The Proust Questionnaire — ‘Appearance is important’: Kadri Gopalnath

The Proust Questionnaire is a fortnightly feature that alternates with the Saturday interview. These questions were most famously answered by the French writer Marcel Proust, whose personality-revealing responses came to define this form of celebrity confession.

February 17, 2012 03:56 pm | Updated 07:58 pm IST

Kadri Gopalnath

Kadri Gopalnath

What is your idea of happiness?

I'm happiest when I do not hurt anyone. When you try to make everyone around you happy, you too experience happiness.

What is your greatest fear?

There are a few fears that haunt me. I fear I may unwittingly cheat someone. I fear I may lose my power to get rid of my ego. I fear that one day I may change.

Which historical figure do you most identify with?

Mahatma Gandhi. I'm not sure whether I possess his great qualities. But he has impressed me immensely with his life and his principles. He was someone who sacrificed so much for the sake of the nation. I have always wondered whether we give him the respect he deserves.

Which living person do you most admire?

My guruji, T. V. Gopalakrishnan. What I admire most about him is his uncanny knack of spotting talent. He would go out of the way to promote and encourage this talent. He has helped so many young musicians find their feet.

What is the trait you most deplore in yourself?

Attempting to find perfection in everything.

What is the trait you most deplore in others?

Lack of respect for elders. This Bharatiya parampara (Indian tradition) is almost lost. It used be customary for young musicians to touch the feet of the elders. This I find is rapidly vanishing.

What is your greatest extravagance?

Call it extravagance if you will, but I'm not stingy when it comes to buying clothes, especially those I wear for my concerts. On stage, I believe, an artist must look neat and presentable. Appearance is important.

What is your favourite journey?

My life's journey. I started out with nothing, right from ground level. It was not easy for my father to bring up eight children. I look back on those fledgling days with a sense of surprise, awe. The journey till where I am today is my favourite.

Who is your favourite painter?

I'm not someone with ultramodern taste. My choice is Raja Ravi Varma. No one, for me, can be better than him. I have seen so many of his amazing works while at Gwalior and, of course, at the Mysore Palace. They still continue to fascinate me. I have had the fortune to see some of the greatest paintings while travelling abroad like the Mona Lisa. But Ravi Varma remains my personal favourite.

What do you consider the most overrated virtue?

Undue respect. I have felt awkward when people, especially elders, touch my feet. I wonder whether I deserve this. And I pray I don't get carried away by such a show of affection.

On what occasion do you lie?

Oh! Yes (laughs). Sometimes. Like, for example, during concerts you are flooded with requests and there is very little time. You have the organiser looking at his watch for he may have to shell out more if I go beyond the stipulated time. This happens abroad.

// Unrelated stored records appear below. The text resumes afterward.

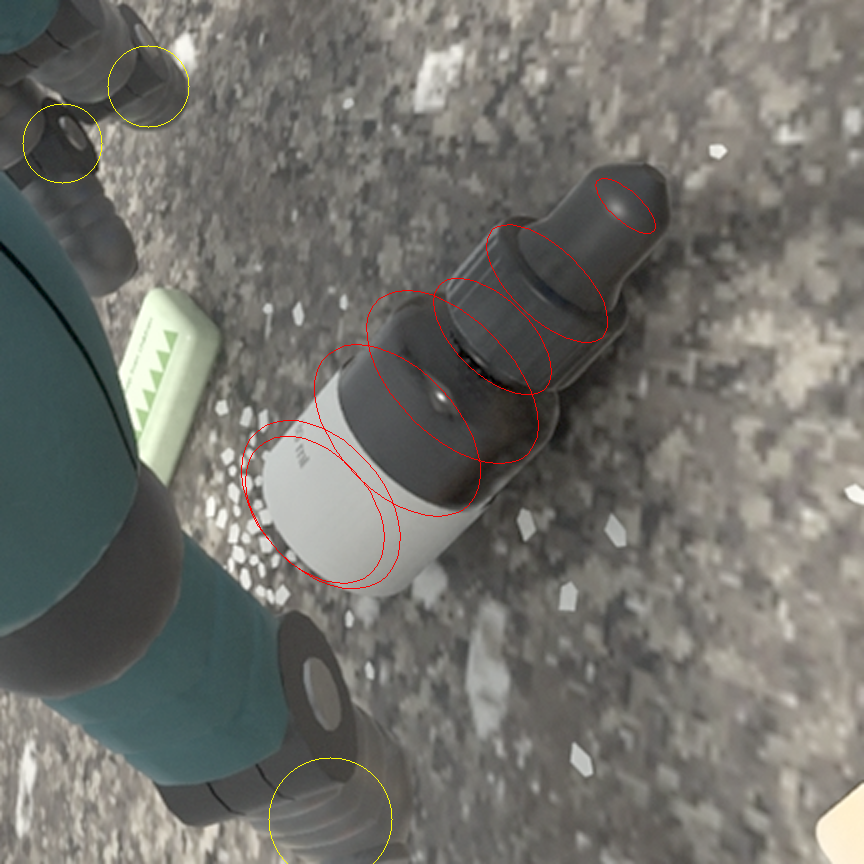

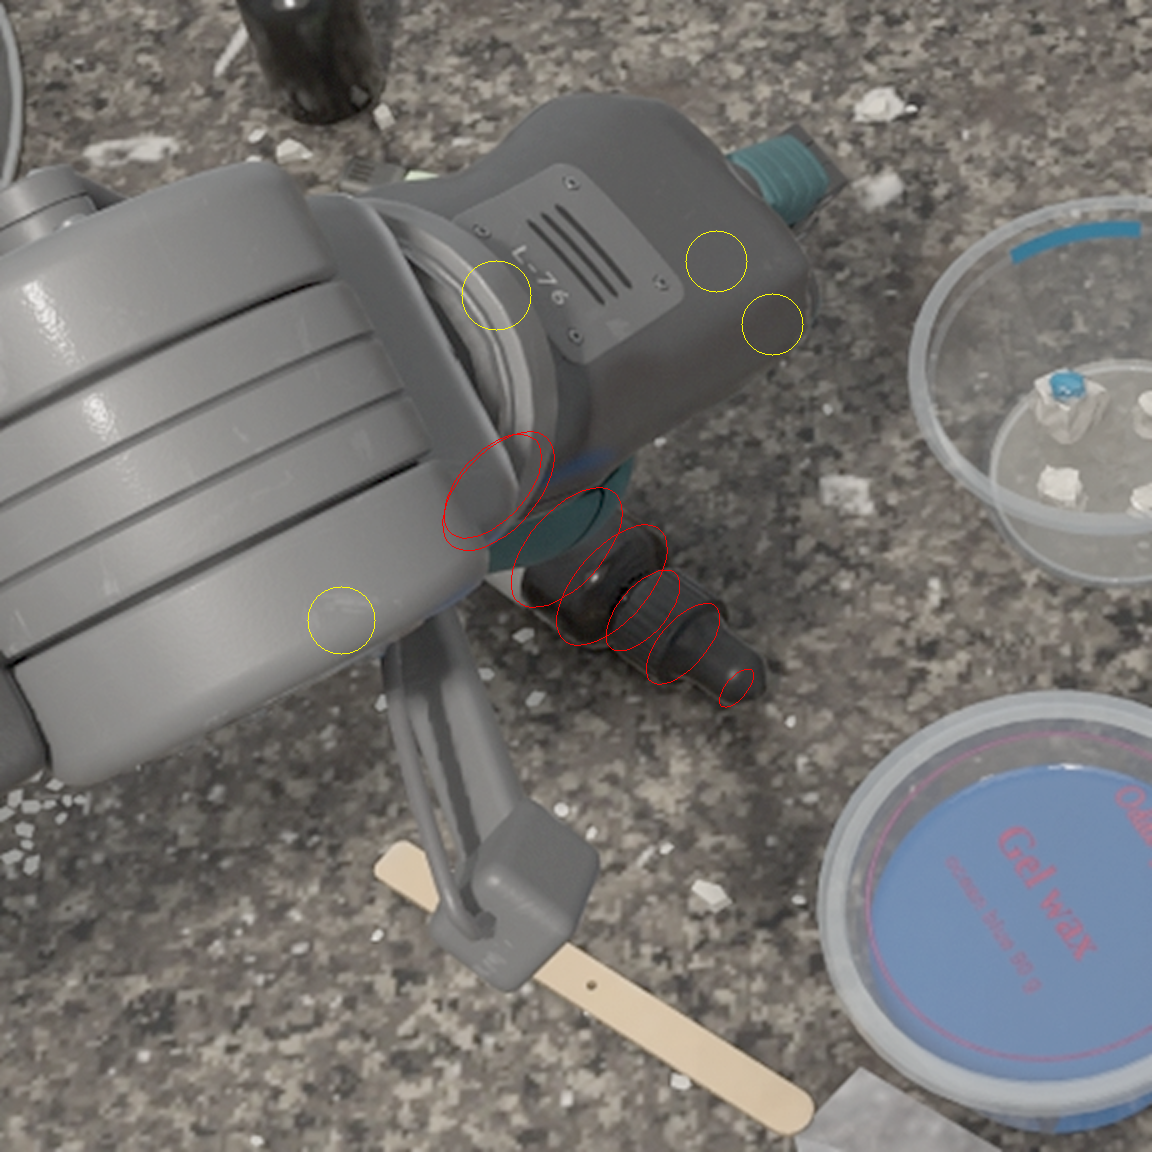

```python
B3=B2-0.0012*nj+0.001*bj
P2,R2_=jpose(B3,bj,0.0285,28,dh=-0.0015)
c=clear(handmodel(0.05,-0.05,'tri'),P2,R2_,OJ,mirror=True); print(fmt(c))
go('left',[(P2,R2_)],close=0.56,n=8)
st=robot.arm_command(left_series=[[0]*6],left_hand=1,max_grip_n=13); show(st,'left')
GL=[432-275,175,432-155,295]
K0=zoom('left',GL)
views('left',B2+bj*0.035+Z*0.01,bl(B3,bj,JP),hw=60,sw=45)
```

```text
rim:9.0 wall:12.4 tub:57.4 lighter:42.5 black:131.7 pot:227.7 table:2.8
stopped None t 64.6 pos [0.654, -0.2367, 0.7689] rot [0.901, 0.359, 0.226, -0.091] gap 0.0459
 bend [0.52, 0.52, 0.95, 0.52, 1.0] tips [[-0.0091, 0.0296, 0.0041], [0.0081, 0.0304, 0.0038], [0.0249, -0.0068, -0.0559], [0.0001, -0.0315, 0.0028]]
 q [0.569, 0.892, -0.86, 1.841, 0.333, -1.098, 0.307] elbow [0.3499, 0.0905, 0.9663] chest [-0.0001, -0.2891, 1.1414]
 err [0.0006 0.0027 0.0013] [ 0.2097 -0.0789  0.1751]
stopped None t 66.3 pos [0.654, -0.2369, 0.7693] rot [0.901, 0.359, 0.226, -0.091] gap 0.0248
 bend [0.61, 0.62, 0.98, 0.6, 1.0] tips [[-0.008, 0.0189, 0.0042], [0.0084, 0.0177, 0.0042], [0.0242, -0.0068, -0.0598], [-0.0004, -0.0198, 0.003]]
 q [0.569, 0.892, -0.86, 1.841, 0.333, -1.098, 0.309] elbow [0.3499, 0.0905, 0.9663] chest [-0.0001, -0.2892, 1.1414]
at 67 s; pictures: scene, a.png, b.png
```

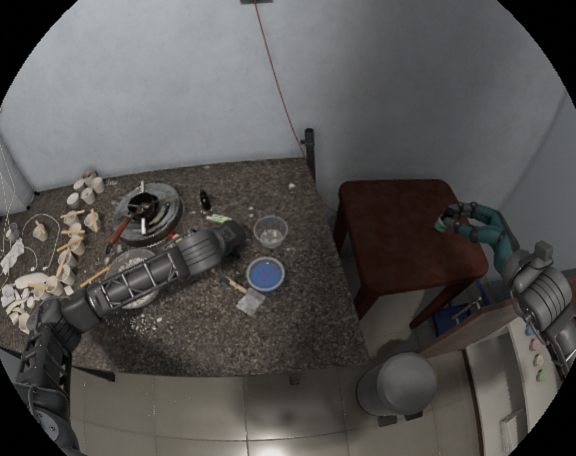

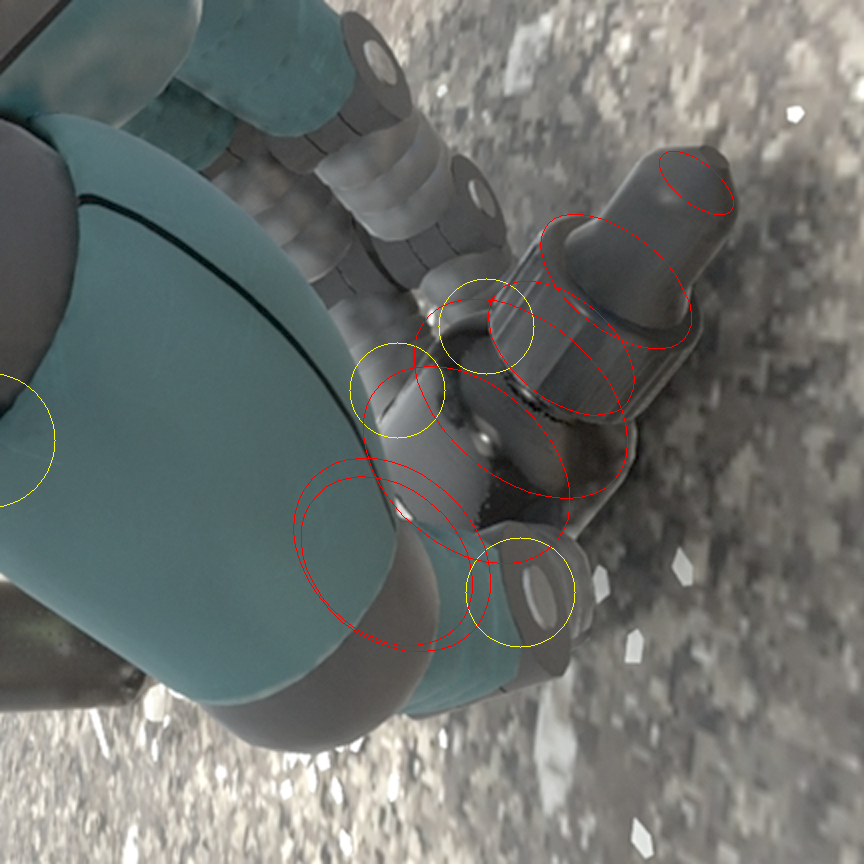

I then tell the audience, ‘See I could have played some of your requests but I have forgotten them and will do so on another occasion.'

What do you dislike most about your appearance?

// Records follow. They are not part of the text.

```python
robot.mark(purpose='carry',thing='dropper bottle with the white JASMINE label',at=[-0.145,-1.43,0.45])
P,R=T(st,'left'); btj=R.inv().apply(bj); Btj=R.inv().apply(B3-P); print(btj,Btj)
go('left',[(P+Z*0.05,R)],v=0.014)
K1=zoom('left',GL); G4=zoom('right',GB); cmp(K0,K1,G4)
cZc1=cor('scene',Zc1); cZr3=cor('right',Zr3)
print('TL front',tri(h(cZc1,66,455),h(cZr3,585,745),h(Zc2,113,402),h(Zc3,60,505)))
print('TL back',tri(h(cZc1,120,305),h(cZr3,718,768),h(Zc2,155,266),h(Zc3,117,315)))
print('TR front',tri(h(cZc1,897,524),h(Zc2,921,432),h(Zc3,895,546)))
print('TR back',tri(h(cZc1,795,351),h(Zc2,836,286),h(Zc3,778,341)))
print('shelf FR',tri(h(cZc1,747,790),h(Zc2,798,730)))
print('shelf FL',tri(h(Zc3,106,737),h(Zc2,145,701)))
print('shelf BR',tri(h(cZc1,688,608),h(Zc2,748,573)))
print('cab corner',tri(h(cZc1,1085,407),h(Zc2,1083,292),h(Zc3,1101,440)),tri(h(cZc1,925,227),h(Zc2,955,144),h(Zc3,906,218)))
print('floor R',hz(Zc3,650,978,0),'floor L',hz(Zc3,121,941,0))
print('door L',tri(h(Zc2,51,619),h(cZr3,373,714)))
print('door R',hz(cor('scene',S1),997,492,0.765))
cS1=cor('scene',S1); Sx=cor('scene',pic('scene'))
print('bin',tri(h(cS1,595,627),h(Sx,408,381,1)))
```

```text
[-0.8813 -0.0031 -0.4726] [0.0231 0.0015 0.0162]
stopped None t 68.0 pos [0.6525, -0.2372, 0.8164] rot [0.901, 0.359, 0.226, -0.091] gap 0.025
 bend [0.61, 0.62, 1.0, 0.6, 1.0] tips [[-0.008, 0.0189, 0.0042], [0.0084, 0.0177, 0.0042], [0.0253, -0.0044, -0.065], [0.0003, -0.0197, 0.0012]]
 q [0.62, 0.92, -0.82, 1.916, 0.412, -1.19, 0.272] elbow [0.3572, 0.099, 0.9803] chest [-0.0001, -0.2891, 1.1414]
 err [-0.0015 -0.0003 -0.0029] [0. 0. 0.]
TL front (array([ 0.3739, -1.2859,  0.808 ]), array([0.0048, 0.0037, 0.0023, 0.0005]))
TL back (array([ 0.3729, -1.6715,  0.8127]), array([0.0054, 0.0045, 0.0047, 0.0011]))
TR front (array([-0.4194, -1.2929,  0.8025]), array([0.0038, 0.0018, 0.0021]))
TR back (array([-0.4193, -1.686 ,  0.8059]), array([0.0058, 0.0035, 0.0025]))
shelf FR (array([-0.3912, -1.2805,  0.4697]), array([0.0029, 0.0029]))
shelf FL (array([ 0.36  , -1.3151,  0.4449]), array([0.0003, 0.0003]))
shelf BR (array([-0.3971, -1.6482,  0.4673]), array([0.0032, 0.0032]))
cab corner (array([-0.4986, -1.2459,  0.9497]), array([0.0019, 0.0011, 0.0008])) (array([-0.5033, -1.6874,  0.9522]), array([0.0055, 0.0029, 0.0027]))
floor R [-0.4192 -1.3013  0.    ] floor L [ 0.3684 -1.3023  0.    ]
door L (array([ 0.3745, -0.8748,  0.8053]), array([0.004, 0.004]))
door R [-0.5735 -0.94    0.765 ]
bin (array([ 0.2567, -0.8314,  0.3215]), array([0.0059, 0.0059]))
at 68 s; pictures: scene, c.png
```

I'm not really sure. (Thinks for a while…) I can't say. There's something about my personality I don't approve of, neither does my family. I talk too much.

Which living person do you most despise?

Not any specific person. But I cannot stand people who boast a lot. I see them around me all the time. They have very little knowledge of music but talk as if they are masters. I hate that kind of showing off.

Which words or phrases do you most overuse?

It must be words like ‘shabash,' ‘wah wah' and ‘balle' that I keep using during my concerts to boost the morale of the artistes accompanying me.

What is your greatest regret?

Not having my parents with me now.

What or who is the greatest love of your life?

My music, my saxophone is my greatest love.

When and where were you happiest?

When I'm at a concert.

What is your present state of mind?

Relaxed. Before I begin a concert, I keep my mind clear, meditate, and there is silence around.

How would you like to die?

On the stage, during a performance like you often see in films and sometimes in real life. If that does not happen it must be ‘anayasena maranam, nina dainyena jeevitham…' (A life without hardships and an end that is peaceful…)

What is your favourite motto?

Do good to people; be generous.

Kadri Gopalnath is synonymous with the Indian classical saxophone. Hetraverses the globe performing classical and fusion concerts. He has recorded albums with numerous musicians. The album ‘Blue Rhizone' by the New Quartet, composed by Karl E. H. Seigfried, is a tribute to Kadri and his saxophone. He has participated in prestigious music festivals in India and abroad.